Mr. Orbán is using his new powers to impose a highly regressive agenda. New laws define marriage as solely between a man and a woman, and assert rights for the unborn child. Another feature is a new electoral system, which critics say favours the ruling Fidesz party. In addition, several Christian denominations have lost tax exemptions, as have Islam, Buddhism, and Hinduism. Mr. Orbán himself has said, “The Republic is merely a cloak for the nation.”

That is ideal for the Hungarian far-right, who use a sophisticated network of websites to spread what the German newsmagazine Der Spiegel International calls “extremely aggressive anti-Semitic, anti-Gypsy, chauvinistic and homophobic content.” Some of the websites concerned are based in the United States, but even Hungarian officials’ attempts to get them closed have so far failed. This virtual world shows that far-right sympathies in Hungary extend far beyond the membership of the Jobbik party, which came third with a 17 per cent vote-share in the 2010 parliamentary elections. The party leader, Gábor Vona, has even announced that they are not democrats–but Jobbik still stands in elections.

The party is now exploiting what it sees as governmental acceptance, if not approval, to intimidate the country’s Roma, who number between 400,000 and 800,000. The British newspaper the Guardian reports that one village school maintains a form of apartheid, with Roma children given poorer equipment, taught on separate floors, and fed separately from the other pupils. Municipal officials and teachers evade questions or refuse to discuss the matter.

Furthermore, sections of the Hungarian right are openly terrorising the Roma. In the last three years, 49 attacks on Roma have killed seven adults and two children, and in at least one village several Roma families are too frightened to venture out for fear of racial abuse and physical assault. The local police seem to have done nothing in response to their complaints, and right-wing militias target such villages with arrogant displays and loud late-night events to keep the residents awake. Jobbik are also planning a nationwide militia. At one point a U.S. philanthropist organised an emergency evacuation of Roma families, which officials huffily claim was a pre-organised holiday for the children.

Just as ominously, the government itself is sending menacing signals to Hungary’s Jewish minority, with blatant attacks on major cultural institutions in a country that has famous fine-arts traditions.
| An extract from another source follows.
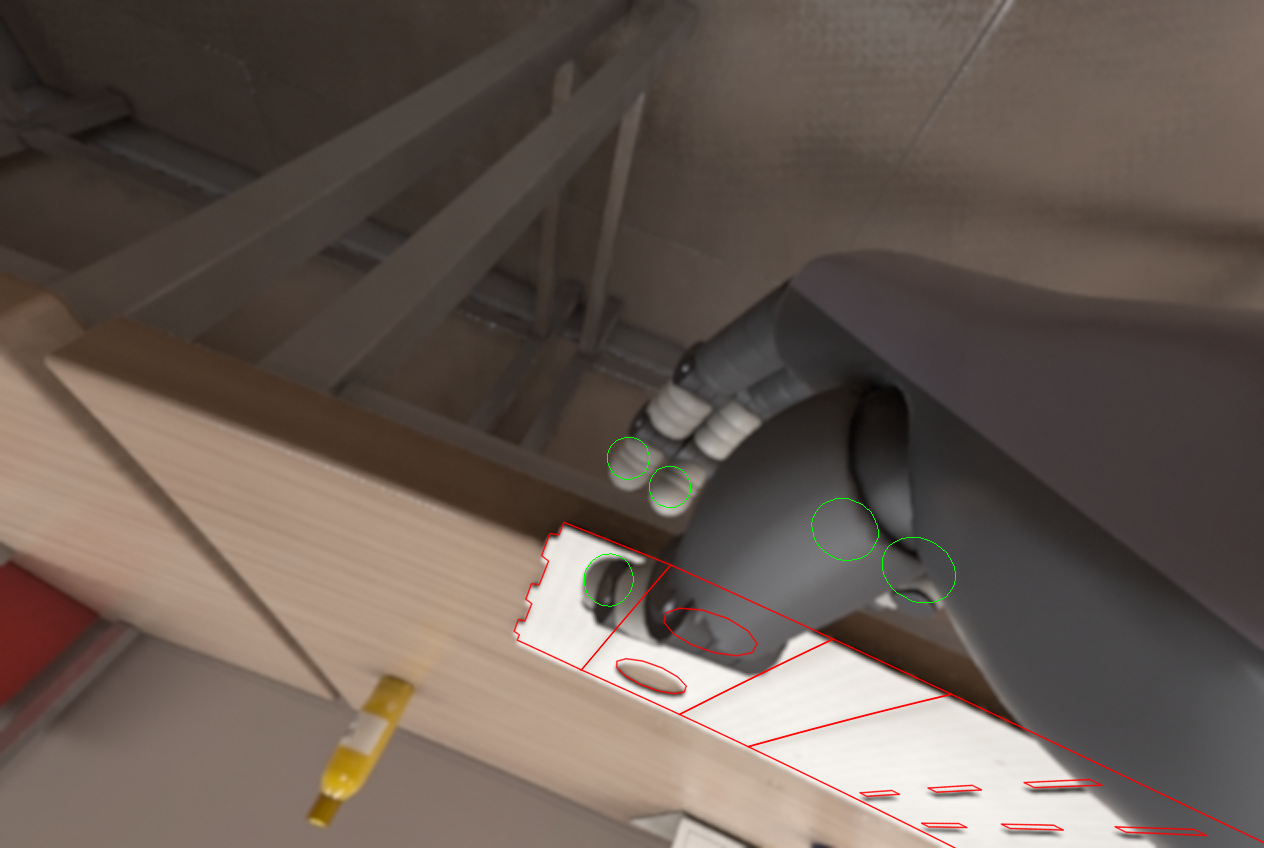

The director of Budapest’s highly successful New Theatre, István Márta, has been replaced by György Dörner, who promptly announced his intention of collaborating with the extreme right-wing playright and notorious anti-semite, István Csurka. (Csurka died on February 4.) One of Dörner’s targets is Tamás Ascher, the Director of the Academy of Drama and Film, who also happens to be Jewish.
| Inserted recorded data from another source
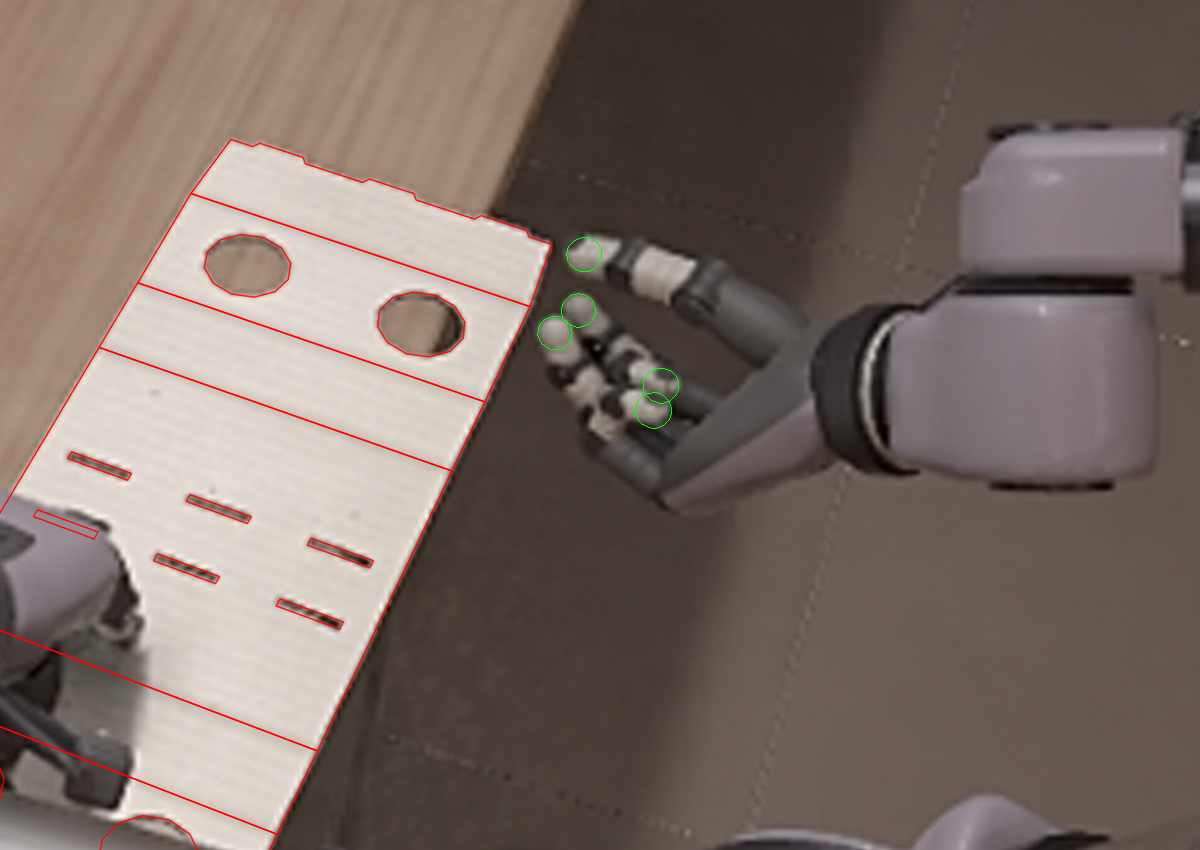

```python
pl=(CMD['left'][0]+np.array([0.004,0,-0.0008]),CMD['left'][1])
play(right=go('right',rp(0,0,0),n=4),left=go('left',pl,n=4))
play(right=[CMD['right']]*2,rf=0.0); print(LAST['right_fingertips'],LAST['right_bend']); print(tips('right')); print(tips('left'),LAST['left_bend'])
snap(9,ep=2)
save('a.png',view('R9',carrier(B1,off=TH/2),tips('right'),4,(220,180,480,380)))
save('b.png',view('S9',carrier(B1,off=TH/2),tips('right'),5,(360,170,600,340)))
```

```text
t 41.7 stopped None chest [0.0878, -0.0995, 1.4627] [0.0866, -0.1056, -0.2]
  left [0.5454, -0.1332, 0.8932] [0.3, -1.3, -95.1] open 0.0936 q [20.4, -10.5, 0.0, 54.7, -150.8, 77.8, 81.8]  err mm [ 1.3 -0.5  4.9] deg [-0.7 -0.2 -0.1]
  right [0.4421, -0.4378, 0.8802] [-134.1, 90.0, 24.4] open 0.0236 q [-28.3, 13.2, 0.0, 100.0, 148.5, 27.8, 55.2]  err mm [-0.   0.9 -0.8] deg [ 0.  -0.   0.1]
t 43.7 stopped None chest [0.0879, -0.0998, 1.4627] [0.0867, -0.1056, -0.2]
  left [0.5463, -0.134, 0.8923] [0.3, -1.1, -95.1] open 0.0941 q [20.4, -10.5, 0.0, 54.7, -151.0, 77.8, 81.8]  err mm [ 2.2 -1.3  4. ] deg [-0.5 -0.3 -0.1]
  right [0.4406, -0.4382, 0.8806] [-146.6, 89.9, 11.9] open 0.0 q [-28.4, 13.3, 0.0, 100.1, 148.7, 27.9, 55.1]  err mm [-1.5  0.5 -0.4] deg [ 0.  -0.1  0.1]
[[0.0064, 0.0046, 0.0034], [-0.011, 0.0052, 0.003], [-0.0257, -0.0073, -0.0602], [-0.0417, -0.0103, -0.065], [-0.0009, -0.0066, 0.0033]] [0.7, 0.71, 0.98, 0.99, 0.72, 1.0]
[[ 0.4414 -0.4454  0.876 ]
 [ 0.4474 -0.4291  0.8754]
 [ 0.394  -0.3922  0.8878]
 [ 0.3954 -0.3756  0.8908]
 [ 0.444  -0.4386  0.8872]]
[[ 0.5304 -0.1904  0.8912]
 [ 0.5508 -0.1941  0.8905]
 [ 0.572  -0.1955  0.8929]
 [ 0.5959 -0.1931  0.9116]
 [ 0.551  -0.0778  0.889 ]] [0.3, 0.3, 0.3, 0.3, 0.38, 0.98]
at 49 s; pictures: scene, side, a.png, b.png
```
Needless to say, the new Hungarian constitution, most of the new laws, and the unpunished conduct of the Hungarian Right almost certainly breach the European Charter of Fundamental Rights and the separate European Convention on Human Rights. Yet the EU looks helpless over flagrant transgressions by a member state. Its only elected body, the European Parliament, remains deafeningly silent; it has a conservative majority made up of MEPs far more extreme than those who succeed in gaining domestic office. The EU Council of Ministers also remains silent, and the sole response has come from bureaucrats in the European Commission and the European Central Bank with an earnest debate on what to do about Hungary’s finances, which are in parlous condition after years of mismanagement by the former Socialist prime minister, Ferenc Gyürcsany, and chaotic spending by Mr. Orbán. The Eurocrats seem to think only financial sanctions can restrain the latter, despite the risk that sanctions will feed the rampant anti-Europeanism and xenophobia of Fidesz and its allies. The problem is that financial measures alone will not address the political issues involved, and will leave Hungary’s Roma and Jewish minorities even more exposed. If the EU cannot deal robustly with its own errant members, then its citizens could soon hear the jackboots echoing a long way west of the Danube.